The ETE "Severe Weather" module is a good place to start because its focus, the hurricane, is a real-world event that occurs when the school year begins in late summer and early fall. This module is also a good introduction to the Internet, remote sensing, collaborative learning, and problem-based learning.

What is the compelling problem that students will face in this module? Your students will study the action of Hurricane Andrew (1992) in preparation for analyzing, tracking, and predicting landfall of the next hurricane to hit the United States this school year.

What tasks will students encounter as they work through this module? Few students are aware of the variables involved in weather-related events or the magnitude of destruction hurricanes involve. This ETE module contains background information on hurricanes and prescribes three major tasks:

1. Tracking a Hurricane for Practice

2. Working in groups, students should apply the Problem-Based Learning model to the problem.
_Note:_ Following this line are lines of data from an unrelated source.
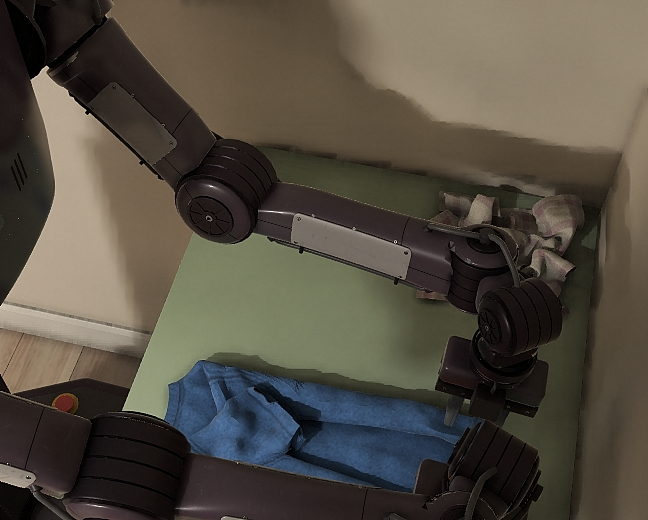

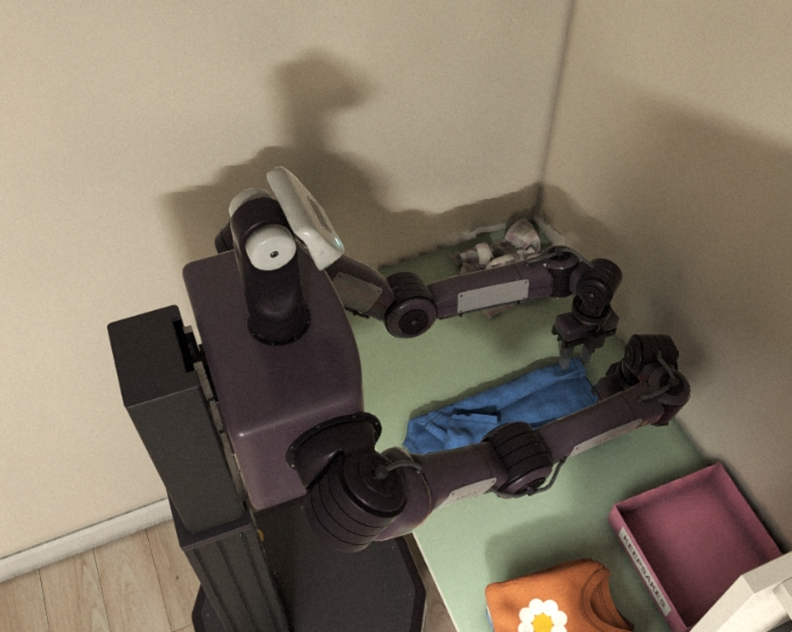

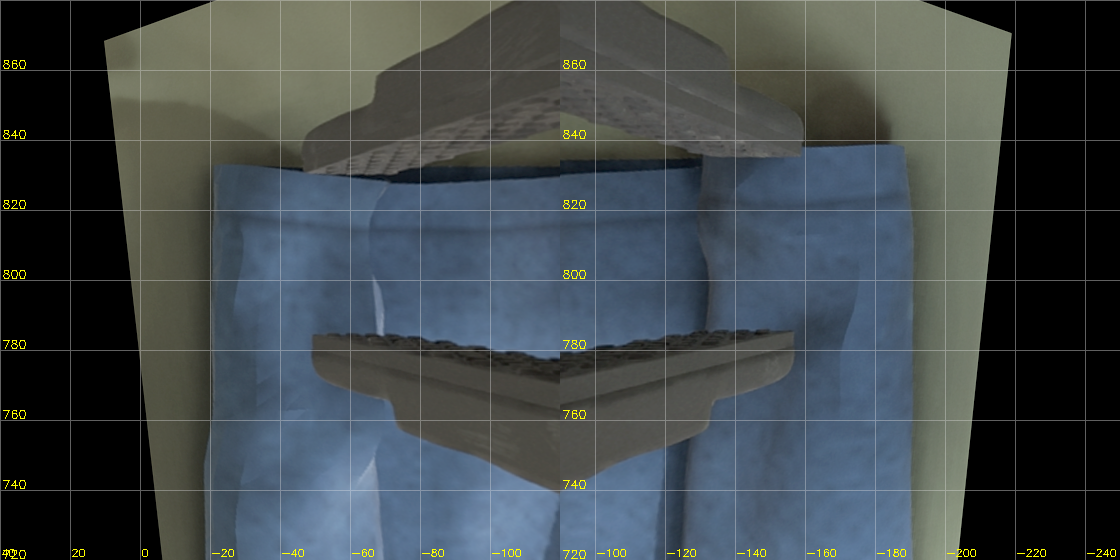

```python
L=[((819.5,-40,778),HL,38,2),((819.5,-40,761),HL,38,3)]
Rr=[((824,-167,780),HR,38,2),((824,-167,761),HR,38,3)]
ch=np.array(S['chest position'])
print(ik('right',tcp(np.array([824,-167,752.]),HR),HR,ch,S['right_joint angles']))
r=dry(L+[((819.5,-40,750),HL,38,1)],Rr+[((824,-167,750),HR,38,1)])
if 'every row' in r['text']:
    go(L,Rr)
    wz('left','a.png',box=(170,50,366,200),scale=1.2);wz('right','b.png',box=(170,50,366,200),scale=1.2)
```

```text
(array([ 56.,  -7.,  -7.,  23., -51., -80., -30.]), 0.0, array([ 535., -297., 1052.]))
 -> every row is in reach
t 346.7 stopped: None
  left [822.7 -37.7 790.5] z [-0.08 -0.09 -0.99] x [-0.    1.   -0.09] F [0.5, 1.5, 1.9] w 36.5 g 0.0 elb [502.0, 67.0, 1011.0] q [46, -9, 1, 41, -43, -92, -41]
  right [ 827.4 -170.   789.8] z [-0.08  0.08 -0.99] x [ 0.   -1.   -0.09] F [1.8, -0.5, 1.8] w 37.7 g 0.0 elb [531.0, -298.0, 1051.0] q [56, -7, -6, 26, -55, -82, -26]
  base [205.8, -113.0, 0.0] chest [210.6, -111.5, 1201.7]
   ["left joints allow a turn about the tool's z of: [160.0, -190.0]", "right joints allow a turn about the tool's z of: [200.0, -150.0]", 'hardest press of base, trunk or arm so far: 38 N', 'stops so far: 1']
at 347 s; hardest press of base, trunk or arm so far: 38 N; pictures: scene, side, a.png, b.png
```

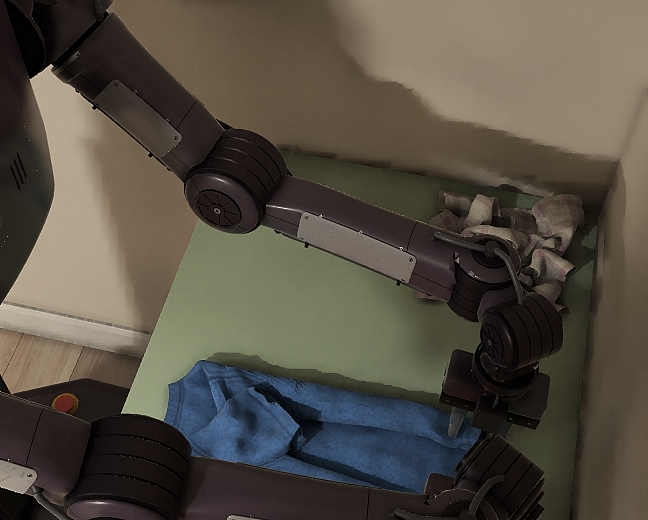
  • Make a list of what they already know about hurricanes.
  • Make a list of what they will need to know about hurricanes in order to predict where and when the next hurricane will come ashore.
  • Make a list of what they will need to do in order to get the information they need.

3. Building upon students' experiences tracking Hurricane Andrew and the Remote Sensing Resources in the module, have them

  • Track the course of the next hurricane.
  • Determine the forward speed of the hurricane

print out this Hurricane Tracking Sheet and then use hurricane tracking shareware downloaded from the internet. (Macintosh users may elect to use the McHurricane software, while Windows 3.1 and Windows 95 users may elect to track using Tracking The Eye.)
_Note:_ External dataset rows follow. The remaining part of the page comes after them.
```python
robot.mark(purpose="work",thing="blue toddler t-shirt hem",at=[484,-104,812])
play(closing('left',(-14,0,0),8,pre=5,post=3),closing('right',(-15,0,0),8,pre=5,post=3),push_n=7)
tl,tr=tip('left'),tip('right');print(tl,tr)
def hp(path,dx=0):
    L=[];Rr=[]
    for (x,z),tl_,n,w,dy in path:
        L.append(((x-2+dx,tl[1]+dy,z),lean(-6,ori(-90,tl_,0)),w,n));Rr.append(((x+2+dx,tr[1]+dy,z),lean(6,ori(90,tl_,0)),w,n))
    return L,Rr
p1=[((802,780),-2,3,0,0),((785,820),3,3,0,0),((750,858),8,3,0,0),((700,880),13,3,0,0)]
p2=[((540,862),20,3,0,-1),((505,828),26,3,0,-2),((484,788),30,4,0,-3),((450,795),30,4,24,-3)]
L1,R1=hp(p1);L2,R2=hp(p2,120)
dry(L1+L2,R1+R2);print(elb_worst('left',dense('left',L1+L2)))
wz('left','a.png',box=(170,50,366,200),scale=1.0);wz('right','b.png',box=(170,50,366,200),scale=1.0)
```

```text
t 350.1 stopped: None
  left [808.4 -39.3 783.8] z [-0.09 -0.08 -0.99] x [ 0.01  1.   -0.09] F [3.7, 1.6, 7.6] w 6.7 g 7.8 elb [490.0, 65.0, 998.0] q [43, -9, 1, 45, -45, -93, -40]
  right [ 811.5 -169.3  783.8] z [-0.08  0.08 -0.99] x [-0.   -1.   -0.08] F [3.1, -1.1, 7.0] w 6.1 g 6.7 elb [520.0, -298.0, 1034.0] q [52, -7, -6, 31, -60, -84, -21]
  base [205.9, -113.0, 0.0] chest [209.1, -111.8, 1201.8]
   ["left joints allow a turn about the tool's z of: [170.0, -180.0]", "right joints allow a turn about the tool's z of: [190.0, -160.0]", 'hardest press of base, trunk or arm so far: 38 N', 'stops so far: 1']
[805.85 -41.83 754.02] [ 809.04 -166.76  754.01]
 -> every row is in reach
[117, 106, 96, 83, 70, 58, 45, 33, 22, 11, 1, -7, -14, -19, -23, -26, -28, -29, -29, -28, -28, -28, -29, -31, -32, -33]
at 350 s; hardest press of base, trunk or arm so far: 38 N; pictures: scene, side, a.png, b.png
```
Using image processing software predict at least 24 hours in advance where and when this hurricane will come ashore.

Note: This activity needs to be scheduled over several days due to the actual length of time a hurricane runs its course.  
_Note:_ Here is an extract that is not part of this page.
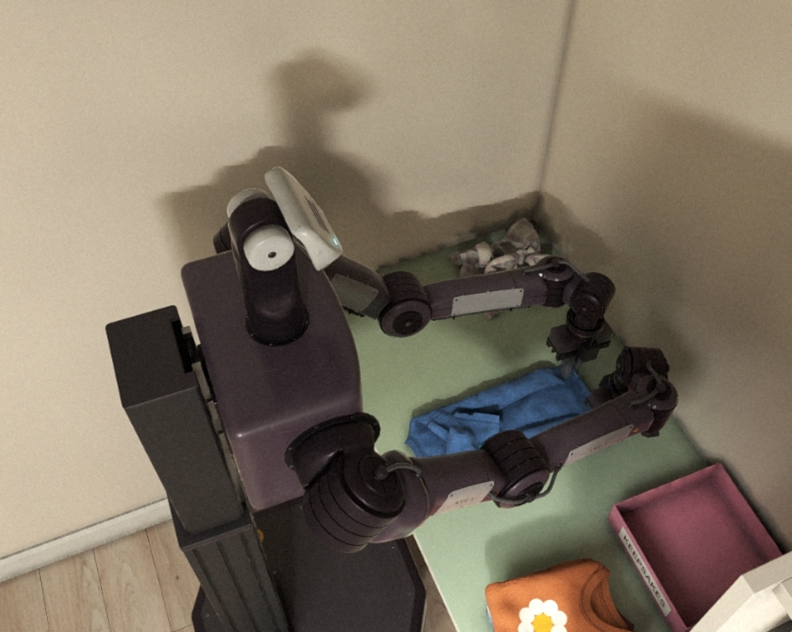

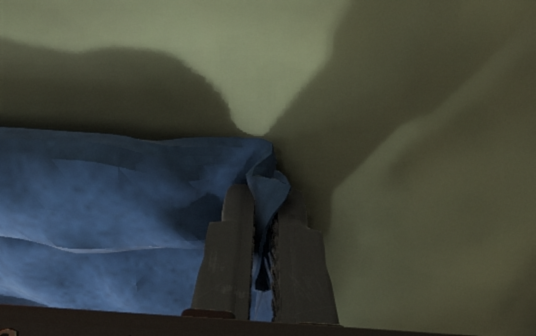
How can one determine precisely when a satellite photo was taken? Satellites take many pictures. How do you know you are looking at the most recent one? How long ago was the picture taken? Most satellite images have the time written on them, but it is in a form that may be difficult to read. Here is a guide to finding the time.

As you know, there are many different time zones around the globe. The one generally used on satellite images is universal time (U.T.), also known as zulu time (Z), and Greenwich mean time (GMT). All three refer to the time in London along the Greenwich Meridian. When a satellite picture is taken, it is logged according to traditional military notation for time (that is, the 24-hundred hour notation). So if you see a picture taken at 0830 U.T., this means it was taken at 8:30 a.m. universal time.

You can use a chart to convert a U.T., Z, or GMT time to the zone where you live.To convert to standard time in North America, subtract the appropriate number of hours from the chart below. To convert to zones outside North America, use the U.S. Naval Observatory's World Time Zones page.

Newfoundland zone 3.5 hours
Atlantic zone 4 hours
Eastern zone 5 hours
Central zone 6 hours
Mountain zone 7 hours
Pacific zone 8 hours
Most of Alaska 9 hours
Hawaii and Alleutian Islands 10 hours

To get daylight saving time, add one hour to your answer. Thus, if the satellite image was made Friday at 1500 hours (fifteen hundred hours) Greenwich mean time, then the time on the East Coast of the United States was 1000 hours (10 hundred hours). If daylight saving time was in effect, add one hour.

Preparation Checklist--have you thought of everything?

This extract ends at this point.